われわれの惑星Mが存在する恒星系の中で、硬い地殻を持ち、人間が凍らずにすむ気温をもつ惑星はT以外存在しない。すでに送られた数多くの探査機により、地表近くはかなり調べられている。


膨大な資金を持つA国は早くから探査機を投入し、調査を進めていた。

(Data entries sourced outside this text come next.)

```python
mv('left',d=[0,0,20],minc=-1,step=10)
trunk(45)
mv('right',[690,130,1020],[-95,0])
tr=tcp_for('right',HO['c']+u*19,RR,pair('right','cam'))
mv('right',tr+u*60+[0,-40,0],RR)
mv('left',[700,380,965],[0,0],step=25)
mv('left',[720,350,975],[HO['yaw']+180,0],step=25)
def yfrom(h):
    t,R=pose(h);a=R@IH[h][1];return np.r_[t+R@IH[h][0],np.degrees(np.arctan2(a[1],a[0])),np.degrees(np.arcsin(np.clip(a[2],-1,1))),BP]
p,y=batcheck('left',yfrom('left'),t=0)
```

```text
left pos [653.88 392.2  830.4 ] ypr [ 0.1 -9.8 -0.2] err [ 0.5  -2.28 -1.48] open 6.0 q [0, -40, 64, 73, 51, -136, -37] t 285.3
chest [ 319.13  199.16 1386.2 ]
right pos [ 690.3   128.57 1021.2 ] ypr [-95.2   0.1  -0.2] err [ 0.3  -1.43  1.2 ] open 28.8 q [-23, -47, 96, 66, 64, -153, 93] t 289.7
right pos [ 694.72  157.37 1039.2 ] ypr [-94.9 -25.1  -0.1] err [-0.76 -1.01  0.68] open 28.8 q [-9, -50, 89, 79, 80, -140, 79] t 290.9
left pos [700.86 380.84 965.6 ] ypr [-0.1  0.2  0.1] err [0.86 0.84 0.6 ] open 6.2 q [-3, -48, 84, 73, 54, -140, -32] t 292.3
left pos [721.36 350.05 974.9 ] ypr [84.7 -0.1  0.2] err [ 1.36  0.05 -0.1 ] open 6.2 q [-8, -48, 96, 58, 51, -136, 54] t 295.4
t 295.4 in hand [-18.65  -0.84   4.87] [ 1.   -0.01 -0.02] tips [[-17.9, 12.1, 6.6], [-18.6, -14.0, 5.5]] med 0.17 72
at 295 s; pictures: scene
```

その情報は世界にも惜しみなく公開されていた。

生命活動は発見されていない、レアメタルの鉱脈も見当たらない、大気は薄く有害ガスを含む、始終砂嵐があり、磁場が強い、と特段の利用価値はないと発信していた。

ところが、巨額の費用をつぎ込んで居住プロジェクトを開始したとなると、何らかの隠された宝があるはずだ、と各国は色めきたった。

このままA国にだけ、開発の主導権を握らせるわけにはいかない。さっそく、各国が惑星T開発プロジェクトを立ち上げた。



『開発プロジェクト』

 資金が乏しいながらも、わが国の政府も遅れまいと、きっと、私にプロジェクト入りを打診してくるに違いない。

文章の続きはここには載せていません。